I guess you have domain classes of different arity, so here it is my advice. (all the following is ready for REPL)
Define an extractor class per TupleN, e.g. for Tuple2 (your example):
class E2(val t: Tuple2[String, String]) {
def unapply(m: Map[String,String]): Option[Tuple2[String, String]] =
for {v1 <- m.get(t._1)
v2 <- m.get(t._2)}
yield (v1, v2)
}
// class E3(val t: Tuple2[String,String,String]) ...
You may define a helper function to make building extractors easier:
def mkMapExtractor(k1: String, k2: String) = new E2( (k1, k2) )
// def mkMapExtractor(k1: String, k2: String, k3: String) = new E3( (k1, k2, k3) )
Let's make an extractor object
val PersonExt = mkMapExtractor("firstname", "lastname")
and build Person:
val testMap = Map("lastname" -> "L", "firstname" -> "F")

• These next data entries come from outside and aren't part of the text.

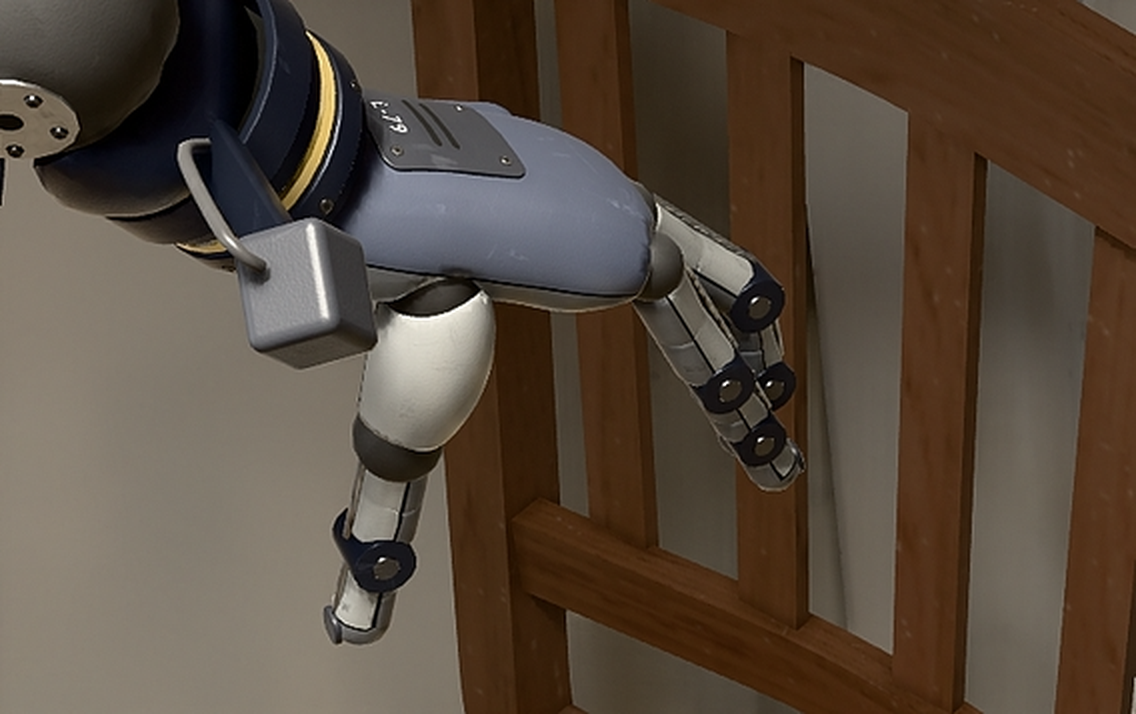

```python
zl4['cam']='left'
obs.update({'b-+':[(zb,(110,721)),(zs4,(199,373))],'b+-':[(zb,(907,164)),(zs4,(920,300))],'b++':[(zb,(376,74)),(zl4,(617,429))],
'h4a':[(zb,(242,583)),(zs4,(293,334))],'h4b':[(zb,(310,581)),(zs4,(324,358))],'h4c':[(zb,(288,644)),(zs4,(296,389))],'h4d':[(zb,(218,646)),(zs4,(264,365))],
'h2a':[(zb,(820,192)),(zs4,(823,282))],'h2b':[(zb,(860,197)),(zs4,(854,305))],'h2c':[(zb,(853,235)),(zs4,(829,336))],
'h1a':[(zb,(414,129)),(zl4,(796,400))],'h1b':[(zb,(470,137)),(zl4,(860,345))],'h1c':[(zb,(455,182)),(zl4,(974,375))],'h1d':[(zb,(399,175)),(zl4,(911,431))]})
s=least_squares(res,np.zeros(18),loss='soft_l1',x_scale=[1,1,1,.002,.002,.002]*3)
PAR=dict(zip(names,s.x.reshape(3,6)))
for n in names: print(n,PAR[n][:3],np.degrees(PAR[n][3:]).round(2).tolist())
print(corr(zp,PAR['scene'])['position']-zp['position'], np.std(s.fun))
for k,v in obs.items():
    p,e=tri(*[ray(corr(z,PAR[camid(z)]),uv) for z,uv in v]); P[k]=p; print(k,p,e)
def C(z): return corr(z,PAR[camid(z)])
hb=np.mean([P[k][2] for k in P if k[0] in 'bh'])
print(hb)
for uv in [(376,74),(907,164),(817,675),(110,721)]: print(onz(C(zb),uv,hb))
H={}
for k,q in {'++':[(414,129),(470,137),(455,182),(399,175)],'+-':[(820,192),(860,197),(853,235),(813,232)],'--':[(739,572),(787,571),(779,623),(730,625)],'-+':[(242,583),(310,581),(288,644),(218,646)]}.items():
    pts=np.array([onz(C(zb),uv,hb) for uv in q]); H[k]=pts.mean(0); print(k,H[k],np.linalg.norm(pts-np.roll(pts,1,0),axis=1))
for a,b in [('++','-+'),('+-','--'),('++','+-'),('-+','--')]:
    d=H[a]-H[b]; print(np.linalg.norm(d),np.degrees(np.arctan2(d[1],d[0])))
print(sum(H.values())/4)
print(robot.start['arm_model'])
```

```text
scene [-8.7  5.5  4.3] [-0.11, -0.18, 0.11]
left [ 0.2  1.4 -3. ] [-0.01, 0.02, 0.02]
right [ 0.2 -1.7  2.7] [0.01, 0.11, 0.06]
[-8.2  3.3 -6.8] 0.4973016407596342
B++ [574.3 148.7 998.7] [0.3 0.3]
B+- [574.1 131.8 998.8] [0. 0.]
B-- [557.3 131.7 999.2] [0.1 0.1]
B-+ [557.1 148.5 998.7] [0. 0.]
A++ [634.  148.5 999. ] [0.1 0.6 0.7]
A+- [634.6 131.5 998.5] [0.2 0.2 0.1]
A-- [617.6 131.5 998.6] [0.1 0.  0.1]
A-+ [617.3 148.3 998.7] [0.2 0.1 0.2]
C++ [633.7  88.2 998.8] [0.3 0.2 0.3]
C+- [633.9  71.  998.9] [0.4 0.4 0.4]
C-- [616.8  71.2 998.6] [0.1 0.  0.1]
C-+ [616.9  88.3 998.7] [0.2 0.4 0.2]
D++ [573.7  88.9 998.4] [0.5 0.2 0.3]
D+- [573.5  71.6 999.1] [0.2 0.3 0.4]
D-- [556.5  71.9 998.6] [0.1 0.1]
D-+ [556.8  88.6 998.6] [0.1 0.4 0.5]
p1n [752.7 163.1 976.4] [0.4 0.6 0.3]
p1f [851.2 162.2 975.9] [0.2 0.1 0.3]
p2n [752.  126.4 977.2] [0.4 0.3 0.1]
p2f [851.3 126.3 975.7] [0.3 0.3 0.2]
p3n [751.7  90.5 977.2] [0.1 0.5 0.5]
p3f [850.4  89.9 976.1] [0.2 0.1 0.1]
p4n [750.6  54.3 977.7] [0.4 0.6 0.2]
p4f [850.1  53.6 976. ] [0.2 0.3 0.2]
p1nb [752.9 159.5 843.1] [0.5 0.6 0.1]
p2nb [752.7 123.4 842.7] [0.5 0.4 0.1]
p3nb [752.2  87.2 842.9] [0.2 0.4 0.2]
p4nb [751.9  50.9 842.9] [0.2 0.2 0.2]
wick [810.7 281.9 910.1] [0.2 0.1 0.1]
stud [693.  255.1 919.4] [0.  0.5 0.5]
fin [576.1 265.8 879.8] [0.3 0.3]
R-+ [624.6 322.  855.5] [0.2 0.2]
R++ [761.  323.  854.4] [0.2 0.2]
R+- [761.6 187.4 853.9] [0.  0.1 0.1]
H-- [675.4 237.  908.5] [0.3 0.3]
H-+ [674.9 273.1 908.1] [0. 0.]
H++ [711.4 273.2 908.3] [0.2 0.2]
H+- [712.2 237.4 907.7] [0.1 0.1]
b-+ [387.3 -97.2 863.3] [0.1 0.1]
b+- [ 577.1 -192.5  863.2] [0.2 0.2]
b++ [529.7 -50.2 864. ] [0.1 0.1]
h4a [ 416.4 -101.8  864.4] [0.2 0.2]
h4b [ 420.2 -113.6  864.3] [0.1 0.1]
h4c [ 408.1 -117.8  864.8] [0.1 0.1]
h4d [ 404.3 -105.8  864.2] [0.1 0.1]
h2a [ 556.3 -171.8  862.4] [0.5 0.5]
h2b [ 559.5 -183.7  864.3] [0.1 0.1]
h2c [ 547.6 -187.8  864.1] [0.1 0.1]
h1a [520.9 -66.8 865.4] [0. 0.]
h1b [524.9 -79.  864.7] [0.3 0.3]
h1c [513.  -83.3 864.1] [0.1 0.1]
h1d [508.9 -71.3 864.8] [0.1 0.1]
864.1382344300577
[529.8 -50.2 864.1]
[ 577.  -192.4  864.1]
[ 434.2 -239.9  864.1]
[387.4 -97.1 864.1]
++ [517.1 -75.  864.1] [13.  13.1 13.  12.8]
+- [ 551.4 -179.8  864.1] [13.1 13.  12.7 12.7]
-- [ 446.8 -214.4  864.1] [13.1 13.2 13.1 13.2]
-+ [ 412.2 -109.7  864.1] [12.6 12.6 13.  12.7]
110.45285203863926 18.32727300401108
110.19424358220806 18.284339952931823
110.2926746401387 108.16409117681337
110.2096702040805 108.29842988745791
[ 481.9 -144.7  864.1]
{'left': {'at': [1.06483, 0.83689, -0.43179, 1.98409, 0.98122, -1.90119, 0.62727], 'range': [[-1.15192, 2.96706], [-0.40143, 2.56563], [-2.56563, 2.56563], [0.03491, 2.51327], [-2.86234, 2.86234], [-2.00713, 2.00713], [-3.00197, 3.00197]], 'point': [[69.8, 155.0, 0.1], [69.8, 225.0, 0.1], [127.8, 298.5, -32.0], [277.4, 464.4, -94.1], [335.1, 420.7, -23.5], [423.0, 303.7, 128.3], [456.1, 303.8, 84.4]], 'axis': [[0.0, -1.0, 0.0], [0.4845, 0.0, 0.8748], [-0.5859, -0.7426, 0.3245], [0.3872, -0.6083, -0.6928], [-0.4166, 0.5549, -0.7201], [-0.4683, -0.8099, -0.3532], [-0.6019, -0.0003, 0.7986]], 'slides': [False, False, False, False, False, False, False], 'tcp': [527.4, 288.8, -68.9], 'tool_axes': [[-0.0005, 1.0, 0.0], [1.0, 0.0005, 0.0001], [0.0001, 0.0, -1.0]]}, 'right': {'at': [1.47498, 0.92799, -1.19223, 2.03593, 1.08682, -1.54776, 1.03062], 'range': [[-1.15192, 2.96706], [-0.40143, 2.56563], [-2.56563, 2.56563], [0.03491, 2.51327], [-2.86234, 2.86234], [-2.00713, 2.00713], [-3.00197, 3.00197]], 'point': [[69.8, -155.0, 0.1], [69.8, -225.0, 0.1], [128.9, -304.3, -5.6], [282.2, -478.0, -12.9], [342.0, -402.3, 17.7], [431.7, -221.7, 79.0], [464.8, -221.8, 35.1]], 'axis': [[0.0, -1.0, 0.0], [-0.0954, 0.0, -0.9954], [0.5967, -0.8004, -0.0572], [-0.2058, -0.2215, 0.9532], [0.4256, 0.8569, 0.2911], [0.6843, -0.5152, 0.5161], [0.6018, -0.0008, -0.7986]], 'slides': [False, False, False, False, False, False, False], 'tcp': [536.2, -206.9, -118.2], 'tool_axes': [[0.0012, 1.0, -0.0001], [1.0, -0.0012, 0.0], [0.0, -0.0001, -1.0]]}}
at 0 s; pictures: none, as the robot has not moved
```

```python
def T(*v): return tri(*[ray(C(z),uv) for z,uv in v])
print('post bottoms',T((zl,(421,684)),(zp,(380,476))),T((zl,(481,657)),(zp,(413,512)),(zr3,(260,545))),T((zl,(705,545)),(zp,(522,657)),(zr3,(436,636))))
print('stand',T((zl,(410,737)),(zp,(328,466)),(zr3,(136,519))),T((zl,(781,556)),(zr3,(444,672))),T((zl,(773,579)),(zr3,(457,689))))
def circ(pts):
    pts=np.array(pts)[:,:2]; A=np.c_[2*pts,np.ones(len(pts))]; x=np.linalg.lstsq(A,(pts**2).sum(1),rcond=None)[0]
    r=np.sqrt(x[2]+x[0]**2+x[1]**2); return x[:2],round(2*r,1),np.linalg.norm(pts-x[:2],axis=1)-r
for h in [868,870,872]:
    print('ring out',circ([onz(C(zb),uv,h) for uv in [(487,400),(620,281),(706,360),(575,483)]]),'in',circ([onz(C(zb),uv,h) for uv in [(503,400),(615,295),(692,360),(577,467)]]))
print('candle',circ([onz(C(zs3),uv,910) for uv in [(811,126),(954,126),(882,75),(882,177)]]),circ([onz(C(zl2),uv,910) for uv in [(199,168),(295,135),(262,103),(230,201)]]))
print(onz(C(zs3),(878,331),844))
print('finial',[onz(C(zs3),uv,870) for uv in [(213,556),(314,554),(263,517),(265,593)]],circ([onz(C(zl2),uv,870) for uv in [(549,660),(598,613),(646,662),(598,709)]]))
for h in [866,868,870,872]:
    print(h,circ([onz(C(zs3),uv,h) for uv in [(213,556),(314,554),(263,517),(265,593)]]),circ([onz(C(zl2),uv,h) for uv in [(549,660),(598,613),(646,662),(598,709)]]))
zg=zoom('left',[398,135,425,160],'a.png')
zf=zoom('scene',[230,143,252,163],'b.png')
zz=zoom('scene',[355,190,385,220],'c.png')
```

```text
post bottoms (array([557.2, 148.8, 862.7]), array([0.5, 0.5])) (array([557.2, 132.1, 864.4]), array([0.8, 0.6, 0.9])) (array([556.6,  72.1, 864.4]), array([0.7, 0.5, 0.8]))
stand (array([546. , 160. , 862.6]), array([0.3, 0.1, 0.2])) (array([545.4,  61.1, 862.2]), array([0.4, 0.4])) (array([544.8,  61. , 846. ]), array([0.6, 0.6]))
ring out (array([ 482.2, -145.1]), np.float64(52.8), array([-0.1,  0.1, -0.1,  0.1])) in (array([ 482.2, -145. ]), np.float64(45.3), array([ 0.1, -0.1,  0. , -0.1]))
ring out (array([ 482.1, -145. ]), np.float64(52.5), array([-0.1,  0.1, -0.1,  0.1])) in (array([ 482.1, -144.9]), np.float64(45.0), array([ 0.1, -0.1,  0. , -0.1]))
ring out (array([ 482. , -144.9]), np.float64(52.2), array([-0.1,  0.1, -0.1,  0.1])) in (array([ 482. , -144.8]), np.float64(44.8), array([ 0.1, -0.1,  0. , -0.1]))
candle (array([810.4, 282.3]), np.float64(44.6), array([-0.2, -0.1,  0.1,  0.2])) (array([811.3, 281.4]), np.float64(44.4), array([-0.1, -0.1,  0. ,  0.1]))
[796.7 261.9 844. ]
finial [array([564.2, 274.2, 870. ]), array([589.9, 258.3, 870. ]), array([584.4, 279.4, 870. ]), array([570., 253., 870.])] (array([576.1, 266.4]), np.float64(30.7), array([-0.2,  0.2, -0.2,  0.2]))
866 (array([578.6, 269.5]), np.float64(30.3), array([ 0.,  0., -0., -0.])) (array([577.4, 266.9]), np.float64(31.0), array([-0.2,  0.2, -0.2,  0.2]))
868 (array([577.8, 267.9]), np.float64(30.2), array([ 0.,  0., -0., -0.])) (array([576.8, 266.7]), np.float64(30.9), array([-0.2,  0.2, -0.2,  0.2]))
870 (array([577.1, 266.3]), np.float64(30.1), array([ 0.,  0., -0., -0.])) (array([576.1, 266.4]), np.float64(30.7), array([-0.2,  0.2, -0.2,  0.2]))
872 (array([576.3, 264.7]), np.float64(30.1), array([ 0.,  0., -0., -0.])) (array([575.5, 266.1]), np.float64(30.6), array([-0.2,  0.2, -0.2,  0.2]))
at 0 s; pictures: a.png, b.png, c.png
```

PersonExt.unapply(testMap) map {Person.tupled}
or
testMap match {
case PersonExt(f,l) => println(Person(f,l))
case _ => println("err")
}
Adapt to your taste.
P.S. Oops, I didn't realize you asked about named arguments specifically. While my answer is about positional arguments, I shall still leave it here just in case it could be of some help.
Since Map is essentially just a List of tuples you can treat it as such.
scala> val person = args.toList match {
case List(("firstname", firstname), ("lastname", lastname), _) => new Person(firstname, lastname)
case _ => throw new Exception
}
person: Person = Person(John,Doe)
I made Person a case class to have the toString method generated for me.